The research categorizes neural networks into domains:

  • Grids: Traditional CNNs operate on grid-structured data and leverage translation symmetry via convolutions.
  • Groups: Extending convolutional notions to data domains acted on by more complex symmetry groups (e.g., spherical CNNs).
  • Graphs: GNNs handle data represented as graphs, ensuring permutation invariance and leveraging local neighborhoods for node feature aggregation.
  • Geodesics and Manifolds: Considering smooth manifolds where data possesses intrinsic geometric structure, such as meshes used in 3D shape analysis.
  • Gauges: Dealing with structured vector bundles where local frames or gauges must be preserved or transformed consistently under certain conditions.

Key Neural Architectures

Convolutional Neural Networks

CNNs utilize convolutions to ensure translation equivariance and parameter sharing, crucially including pooling layers for hierarchical feature extraction and scale separation. Residual networks (ResNets) improve training depth by introducing identity mappings, interpreted as discretized differential operators.

Group-equivariant CNNs

The extension of CNNs to more complex symmetries involves group convolutions enabling architectures to be invariant or equivariant to groups beyond translations, such as rotations and other orthogonal transformations. This is particularly useful for data with inherent rotational symmetries like spherical data.

Graph Neural Networks

GNNs generalize convolutions to graphs by local neighborhood aggregation, employing methods such as message passing, attention mechanisms, and even spectral methods derived from graph signal processing. Key flavors include:

  • Convolutional GNNs: Fixed-weight aggregation over neighborhoods.
  • Attentional GNNs: Learning adaptive weights for aggregation.
  • Message Passing GNNs: Computing and aggregating more complex messages across edges.

Geometric Variants

Equivariant Message Passing Networks

Addressing the need for equivariance to specific transformations (e.g., Euclidean transformations in 3D), these networks extend GNNs by ensuring that geometric transformations applied to input data are consistently reflected in the output features.

Intrinsic Mesh CNNs

For meshes representing discrete manifolds, operations such as geodesic convolutions respect the intrinsic geometry of the data. Gauge-equivariant filters can handle local coordinate systems' rotations, providing a robust framework for processing non-Euclidean surfaces.

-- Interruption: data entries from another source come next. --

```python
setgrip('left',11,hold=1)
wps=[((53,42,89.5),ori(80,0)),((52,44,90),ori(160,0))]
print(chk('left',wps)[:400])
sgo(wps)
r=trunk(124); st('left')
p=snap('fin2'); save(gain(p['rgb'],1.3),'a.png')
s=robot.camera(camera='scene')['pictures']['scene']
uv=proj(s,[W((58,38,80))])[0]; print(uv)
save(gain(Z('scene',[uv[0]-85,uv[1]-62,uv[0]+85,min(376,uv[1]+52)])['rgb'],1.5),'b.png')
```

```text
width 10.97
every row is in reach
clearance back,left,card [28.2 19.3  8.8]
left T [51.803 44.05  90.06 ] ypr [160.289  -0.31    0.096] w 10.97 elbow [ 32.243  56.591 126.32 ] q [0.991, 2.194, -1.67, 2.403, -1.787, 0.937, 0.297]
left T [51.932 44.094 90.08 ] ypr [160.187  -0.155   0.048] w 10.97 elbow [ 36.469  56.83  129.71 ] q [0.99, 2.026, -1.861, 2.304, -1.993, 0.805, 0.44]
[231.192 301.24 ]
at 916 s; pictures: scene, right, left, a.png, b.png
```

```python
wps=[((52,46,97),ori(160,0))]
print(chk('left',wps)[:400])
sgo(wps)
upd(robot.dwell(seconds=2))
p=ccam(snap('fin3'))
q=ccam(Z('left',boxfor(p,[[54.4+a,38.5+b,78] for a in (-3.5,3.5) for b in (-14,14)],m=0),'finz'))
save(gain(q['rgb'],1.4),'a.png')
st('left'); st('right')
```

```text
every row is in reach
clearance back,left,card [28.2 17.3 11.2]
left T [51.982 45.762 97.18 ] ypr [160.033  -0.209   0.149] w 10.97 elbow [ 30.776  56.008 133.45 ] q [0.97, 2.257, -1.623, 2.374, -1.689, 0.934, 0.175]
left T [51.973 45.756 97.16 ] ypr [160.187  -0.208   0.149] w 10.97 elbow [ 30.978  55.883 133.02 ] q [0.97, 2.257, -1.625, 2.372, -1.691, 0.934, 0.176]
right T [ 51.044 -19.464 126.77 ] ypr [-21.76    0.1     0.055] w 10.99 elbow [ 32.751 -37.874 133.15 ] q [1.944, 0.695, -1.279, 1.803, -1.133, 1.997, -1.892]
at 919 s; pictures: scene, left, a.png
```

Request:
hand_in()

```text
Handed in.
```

Applications and Implications

Geometric Deep Learning has broad applications, from 3D shape analysis in computer graphics to molecular property prediction in computational chemistry, enhancing both theoretical understanding and practical performance. The paper suggests that future advancements in AI will focus on better leveraging these geometric and symmetry-based priors, leading to more powerful and generalizable architectures.

Conclusions

The paper serves as a unifying framework for diverse deep learning models through geometric principles, which helps in systematic design and understanding of neural networks. This approach not only yields performance improvements but also promotes interpretability, robustness, and theoretical rigor in model development. Future work will undoubtedly build on this foundation by exploring new domains and invariances, further bridging the gap between mathematical theory and practical AI applications.